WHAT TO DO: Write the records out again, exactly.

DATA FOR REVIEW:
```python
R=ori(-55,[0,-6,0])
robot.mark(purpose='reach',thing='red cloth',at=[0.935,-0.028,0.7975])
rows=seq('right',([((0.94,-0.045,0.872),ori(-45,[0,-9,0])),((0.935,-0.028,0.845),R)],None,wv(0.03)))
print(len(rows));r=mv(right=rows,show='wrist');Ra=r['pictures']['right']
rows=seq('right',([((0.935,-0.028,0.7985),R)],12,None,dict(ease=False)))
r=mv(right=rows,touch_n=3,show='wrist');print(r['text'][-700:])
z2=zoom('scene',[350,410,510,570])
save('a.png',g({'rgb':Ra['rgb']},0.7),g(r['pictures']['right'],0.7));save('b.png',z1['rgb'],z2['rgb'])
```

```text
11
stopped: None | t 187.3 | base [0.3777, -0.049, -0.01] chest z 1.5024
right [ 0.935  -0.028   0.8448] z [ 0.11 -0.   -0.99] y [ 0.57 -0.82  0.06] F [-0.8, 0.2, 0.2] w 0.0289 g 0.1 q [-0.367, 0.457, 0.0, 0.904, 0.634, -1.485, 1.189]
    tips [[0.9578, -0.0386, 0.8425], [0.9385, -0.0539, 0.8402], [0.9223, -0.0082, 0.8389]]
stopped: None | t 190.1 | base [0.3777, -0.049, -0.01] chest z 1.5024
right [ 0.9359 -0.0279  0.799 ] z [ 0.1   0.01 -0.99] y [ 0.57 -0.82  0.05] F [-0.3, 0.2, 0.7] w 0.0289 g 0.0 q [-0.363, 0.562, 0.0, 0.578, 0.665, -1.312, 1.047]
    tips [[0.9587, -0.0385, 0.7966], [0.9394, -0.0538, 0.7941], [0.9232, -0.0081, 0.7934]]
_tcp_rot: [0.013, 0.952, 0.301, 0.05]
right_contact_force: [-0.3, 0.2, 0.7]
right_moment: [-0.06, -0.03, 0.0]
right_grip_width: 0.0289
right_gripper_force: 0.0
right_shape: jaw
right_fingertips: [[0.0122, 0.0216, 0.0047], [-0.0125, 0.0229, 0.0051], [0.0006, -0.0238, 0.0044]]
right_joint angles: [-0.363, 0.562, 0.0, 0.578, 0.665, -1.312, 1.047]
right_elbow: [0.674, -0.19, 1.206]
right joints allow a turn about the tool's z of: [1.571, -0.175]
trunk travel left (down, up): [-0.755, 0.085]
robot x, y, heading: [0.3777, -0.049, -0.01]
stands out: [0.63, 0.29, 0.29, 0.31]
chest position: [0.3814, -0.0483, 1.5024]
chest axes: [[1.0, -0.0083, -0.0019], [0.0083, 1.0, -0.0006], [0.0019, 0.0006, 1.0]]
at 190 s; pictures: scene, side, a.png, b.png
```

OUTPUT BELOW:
```python
R=ori(-55,[0,-6,0])
robot.mark(purpose='reach',thing='red cloth',at=[0.935,-0.028,0.7975])
rows=seq('right',([((0.94,-0.045,0.872),ori(-45,[0,-9,0])),((0.935,-0.028,0.845),R)],None,wv(0.03)))
print(len(rows));r=mv(right=rows,show='wrist');Ra=r['pictures']['right']
rows=seq('right',([((0.935,-0.028,0.7985),R)],12,None,dict(ease=False)))
r=mv(right=rows,touch_n=3,show='wrist');print(r['text'][-700:])
z2=zoom('scene',[350,410,510,570])
save('a.png',g({'rgb':Ra['rgb']},0.7),g(r['pictures']['right'],0.7));save('b.png',z1['rgb'],z2['rgb'])
```

```text
11
stopped: None | t 187.3 | base [0.3777, -0.049, -0.01] chest z 1.5024
right [ 0.935  -0.028   0.8448] z [ 0.11 -0.   -0.99] y [ 0.57 -0.82  0.06] F [-0.8, 0.2, 0.2] w 0.0289 g 0.1 q [-0.367, 0.457, 0.0, 0.904, 0.634, -1.485, 1.189]
    tips [[0.9578, -0.0386, 0.8425], [0.9385, -0.0539, 0.8402], [0.9223, -0.0082, 0.8389]]
stopped: None | t 190.1 | base [0.3777, -0.049, -0.01] chest z 1.5024
right [ 0.9359 -0.0279  0.799 ] z [ 0.1   0.01 -0.99] y [ 0.57 -0.82  0.05] F [-0.3, 0.2, 0.7] w 0.0289 g 0.0 q [-0.363, 0.562, 0.0, 0.578, 0.665, -1.312, 1.047]
    tips [[0.9587, -0.0385, 0.7966], [0.9394, -0.0538, 0.7941], [0.9232, -0.0081, 0.7934]]
_tcp_rot: [0.013, 0.952, 0.301, 0.05]
right_contact_force: [-0.3, 0.2, 0.7]
right_moment: [-0.06, -0.03, 0.0]
right_grip_width: 0.0289
right_gripper_force: 0.0
right_shape: jaw
right_fingertips: [[0.0122, 0.0216, 0.0047], [-0.0125, 0.0229, 0.0051], [0.0006, -0.0238, 0.0044]]
right_joint angles: [-0.363, 0.562, 0.0, 0.578, 0.665, -1.312, 1.047]
right_elbow: [0.674, -0.19, 1.206]
right joints allow a turn about the tool's z of: [1.571, -0.175]
trunk travel left (down, up): [-0.755, 0.085]
robot x, y, heading: [0.3777, -0.049, -0.01]
stands out: [0.63, 0.29, 0.29, 0.31]
chest position: [0.3814, -0.0483, 1.5024]
chest axes: [[1.0, -0.0083, -0.0019], [0.0083, 1.0, -0.0006], [0.0019, 0.0006, 1.0]]
at 190 s; pictures: scene, side, a.png, b.png
```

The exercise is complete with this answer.